Saturday, December 12, 2009

Work

I came out to my boss yesterday.

It all started last week, when I had to let him know about the all-day doctor appointment that I had. He replied that he hoped everything was ok, to which I replied "nothing life-threatening, but important", and that we should discuss it during our next one-on-one conference, which was supposed to be this past Tuesday. Well, Tuesday turned into a bit of drama, and we didn't get to have our meeting. So I spent the rest of the week in extreme stress mode, waiting until I could get a chance to spill my big pot o' beans.

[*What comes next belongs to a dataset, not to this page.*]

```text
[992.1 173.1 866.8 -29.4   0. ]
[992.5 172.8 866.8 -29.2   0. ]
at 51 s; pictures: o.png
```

Finally, on Friday we managed to have our meeting. I had some notes of most of the points I wanted to discuss, but for the first part, I just flew by the seat of my pants. Coming out, no matter to one's family, or friends, or boss, is fundamentally the same. There's a big thing, and one tells the other what it is, and then things go on from there. The anxiety for me (and probably for a lot of people) is about that last part, where things go on. Sometimes it's hard to see, with any clarity, just what that going-on will involve. And that, I think, is the crux of the whole thing: we don't know what will happen, and we're scared of the unknown.

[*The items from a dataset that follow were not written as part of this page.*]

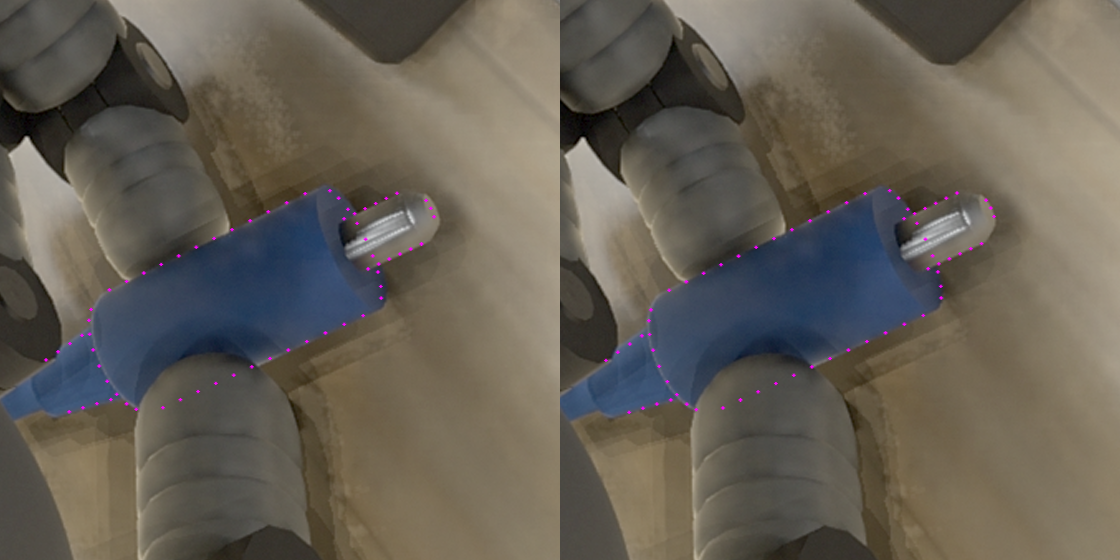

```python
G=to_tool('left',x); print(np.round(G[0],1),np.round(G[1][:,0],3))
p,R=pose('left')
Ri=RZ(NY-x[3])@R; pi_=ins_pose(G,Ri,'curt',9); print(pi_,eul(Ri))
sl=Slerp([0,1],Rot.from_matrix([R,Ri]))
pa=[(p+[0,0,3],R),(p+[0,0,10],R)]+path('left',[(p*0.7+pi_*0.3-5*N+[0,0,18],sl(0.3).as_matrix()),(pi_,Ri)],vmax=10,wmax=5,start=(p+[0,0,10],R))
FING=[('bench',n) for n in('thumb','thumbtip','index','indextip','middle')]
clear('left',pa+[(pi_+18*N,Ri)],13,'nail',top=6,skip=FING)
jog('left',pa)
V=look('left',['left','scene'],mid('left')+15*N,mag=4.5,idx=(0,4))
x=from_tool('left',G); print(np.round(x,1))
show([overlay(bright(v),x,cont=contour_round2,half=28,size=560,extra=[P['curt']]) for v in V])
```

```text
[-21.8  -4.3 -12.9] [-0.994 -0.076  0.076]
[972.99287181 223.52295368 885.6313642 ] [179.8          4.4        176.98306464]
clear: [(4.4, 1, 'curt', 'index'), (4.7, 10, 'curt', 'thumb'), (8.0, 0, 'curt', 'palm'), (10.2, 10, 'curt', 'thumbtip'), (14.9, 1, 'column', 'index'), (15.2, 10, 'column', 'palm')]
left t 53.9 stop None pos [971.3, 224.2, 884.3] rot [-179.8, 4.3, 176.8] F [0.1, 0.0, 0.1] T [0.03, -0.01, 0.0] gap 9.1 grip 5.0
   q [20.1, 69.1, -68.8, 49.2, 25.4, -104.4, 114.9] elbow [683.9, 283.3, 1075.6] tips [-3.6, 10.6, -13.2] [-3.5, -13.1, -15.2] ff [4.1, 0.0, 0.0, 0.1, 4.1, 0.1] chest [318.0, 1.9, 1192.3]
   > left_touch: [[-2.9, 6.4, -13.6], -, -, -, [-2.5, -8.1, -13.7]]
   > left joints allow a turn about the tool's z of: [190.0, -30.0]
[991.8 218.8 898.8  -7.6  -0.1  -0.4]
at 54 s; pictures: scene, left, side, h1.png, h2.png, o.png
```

I'm not entirely sure what I did expect from him, but whatever it was, bore very little resemblance to reality. He was calm and cool, and at the same time warm and supportive. He said that he wanted to help me in any way he could, which kind of blew me away. We talked a little bit about my current plans, and he was very open, and agreed with my tentative timeline. I mentioned that I would send him a few links with some resources that might be helpful, and also suggested that we work together, and with HR, to come up with a good strategy for everything that needs to happen.

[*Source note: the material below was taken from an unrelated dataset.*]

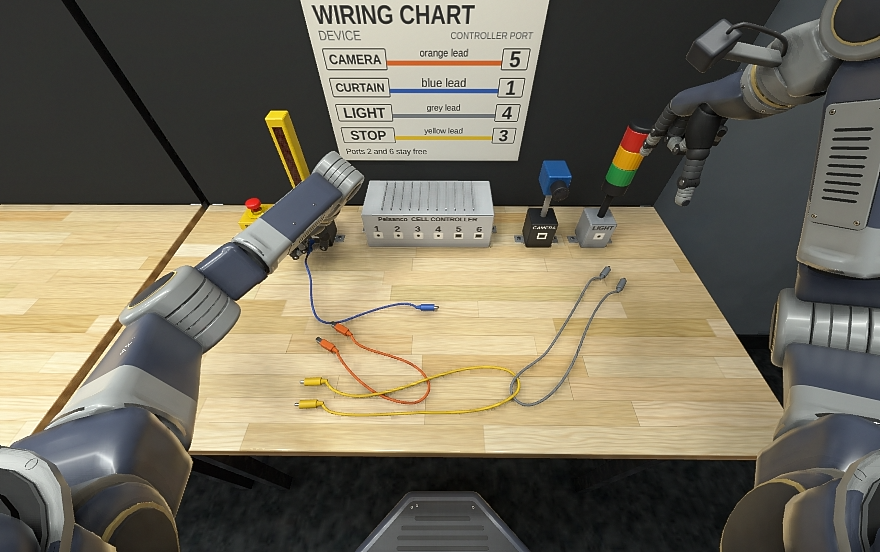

It was a weird conversation; I've never really connected with my boss, or any boss, on a personal level, and there I was, doing exactly that. So I think everybody grew a little bit from the conversation, and I left his office with a smile on my face and a really good feeling about the future.

6 comments:

Wol said...

Excellent, I'm pleased for you both. Half a year ago you thought this conversation might end your employment there.

Trinity Annabelle said...

That's very true, though half a year ago, I had a different boss; the contrast between the two is almost too much to believe. Nobody in my group is sure if the old manager was asked to leave, or if he left of his own accord, but it's not really important. We're all very glad that those times are in the past.

Jerica said...

That's awesome girl! You give me hope =) Still trying to figure out how much time I should give my company to prepare. I want to go full time in April so I don't want to give them too much time by telling them too soon.

obscura said...

Checking in, looking for this post and happy to see that things went well. :-)

Trinity Annabelle said...

Jerica, that's what keeps us all going: hope. As for telling your boss and/or HR people, I'd guess that giving them more time to get ready would be better than giving them less time. But then I'm just guessing; I've never done this before. :)

obscura, your support has always been an inspiration to me. If I had someone who I considered a champion, it would be you. The day I came out to you, and every time we visit, no matter how I'm feeling, you make a believer out of me!

Jubilant said...

Wow, that's a wonderful story Trin!

I've had bosses be warm and supportive (in general - not that I've come out to them), but they were not in the majority. In a few cases my bosses were clearly a**holes, but I sometimes wonder how much of the others lack of warmth was the result of my suspicion of them.

I'm glad to hear you got a new boss though, that's great on it's own.